Melvin mendekati Lila dan memeluk istri nya itu erat, “Hubby, jangan erat-erat memeluk nya. Ingat luka operasiku masih belum sembuh total. Ingat juga istrimu ini masih belum sembuh dari lumpuh nya. Jangan menambah cedera pada tulangku.” Ucap Lila lirih.


Melvin yang mendengar bisikkan istri nya itu pun hanya tersenyum, “Terima kasih sayang. Aku akan menepati semua janji yang ku buat untukmu. Kau harus percaya padaku.” Ucap Melvin.


Lila pun melepas pelukan di antara mereka lalu dia menatap suami nya itu lekat, “Aku sudah mempercayaimu sejak usiaku 15 tahun dengan menjadikanmu idola.” Balas Lila.


Melvin pun tersenyum dan kembali memeluk Lila, “Maafkan jika idolamu ini sempat membuatmu kecewa. Aku akan menebus semua nya nanti.” Ucap Melvin.


“Hum, aku akan menagih nya nanti. Kau harus siap saat aku menagih tebusan nya.” balas Lila.


Melvin pun hanya mengangguk dan tetap memeluk Lila.


“Ouh ayolah adik ipar. Mau sampai berapa lama kau memeluk adikku. Kasihan tulang adikku akan remuk nanti.” Ucap Luke tiba-tiba sudah berada di dekat mereka.


Melvin pun segera melepas pelukan nya itu dan tersenyum saja menatap Luke, “Jangan lupa kakak ipar bahwa aku lebih tua darimu.” Balas Melvin.
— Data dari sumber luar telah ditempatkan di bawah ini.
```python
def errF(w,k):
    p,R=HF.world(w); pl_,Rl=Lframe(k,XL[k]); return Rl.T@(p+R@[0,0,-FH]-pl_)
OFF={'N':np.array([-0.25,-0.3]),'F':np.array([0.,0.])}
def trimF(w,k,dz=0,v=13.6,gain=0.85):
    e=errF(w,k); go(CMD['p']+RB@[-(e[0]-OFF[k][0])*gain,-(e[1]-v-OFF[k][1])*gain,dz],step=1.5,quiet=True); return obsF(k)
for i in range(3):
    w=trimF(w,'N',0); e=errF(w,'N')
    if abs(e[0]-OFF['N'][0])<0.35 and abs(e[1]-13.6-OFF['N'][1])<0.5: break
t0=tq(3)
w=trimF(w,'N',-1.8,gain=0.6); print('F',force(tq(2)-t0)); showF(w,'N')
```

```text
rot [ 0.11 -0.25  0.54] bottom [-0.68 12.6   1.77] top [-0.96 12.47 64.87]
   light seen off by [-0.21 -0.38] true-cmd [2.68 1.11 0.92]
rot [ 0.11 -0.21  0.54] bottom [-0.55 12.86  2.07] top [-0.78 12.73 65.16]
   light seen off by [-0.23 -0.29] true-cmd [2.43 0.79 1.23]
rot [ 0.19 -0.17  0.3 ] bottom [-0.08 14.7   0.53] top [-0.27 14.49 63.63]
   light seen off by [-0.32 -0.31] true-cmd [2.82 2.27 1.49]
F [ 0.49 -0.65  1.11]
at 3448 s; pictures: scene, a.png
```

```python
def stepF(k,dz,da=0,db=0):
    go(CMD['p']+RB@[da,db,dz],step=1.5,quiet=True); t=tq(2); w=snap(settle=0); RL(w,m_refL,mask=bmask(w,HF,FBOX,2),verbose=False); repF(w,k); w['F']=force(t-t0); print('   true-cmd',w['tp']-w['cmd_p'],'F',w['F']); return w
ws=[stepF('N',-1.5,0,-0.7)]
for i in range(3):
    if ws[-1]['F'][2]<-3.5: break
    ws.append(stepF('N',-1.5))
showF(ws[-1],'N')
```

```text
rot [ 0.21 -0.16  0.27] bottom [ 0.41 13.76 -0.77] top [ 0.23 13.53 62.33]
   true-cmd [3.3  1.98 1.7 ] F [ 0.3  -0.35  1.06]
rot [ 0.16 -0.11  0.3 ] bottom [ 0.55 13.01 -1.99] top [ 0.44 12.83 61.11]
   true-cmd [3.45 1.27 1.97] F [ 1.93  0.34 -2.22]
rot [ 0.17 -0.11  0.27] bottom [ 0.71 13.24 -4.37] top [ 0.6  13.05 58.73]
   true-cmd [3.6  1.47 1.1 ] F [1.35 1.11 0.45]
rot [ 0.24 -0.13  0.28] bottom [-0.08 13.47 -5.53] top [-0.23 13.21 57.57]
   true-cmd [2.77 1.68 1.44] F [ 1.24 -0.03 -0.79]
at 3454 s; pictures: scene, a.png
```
“Aku tidak akan lupa adik ipar. Aku sudah mengingat nya dalam otakku sehingga membuatku sedikit menyesal karena menikahkan adikku dengan orang yang sudah tua.” Ujar Luke.


“Ck, sialan kau Luke.” Umpat Melvin kesal.


“Berani nya kau mengumpati kakak iparmu seperti itu.” balas Luke.


“Sayang!” adu Melvin.


Semua keluarga dan Lila pun hanya tertawa melihat pertengkaran suami dan kakak nya itu. Seperti nya ini pemandangan yang dia impikan selama ini.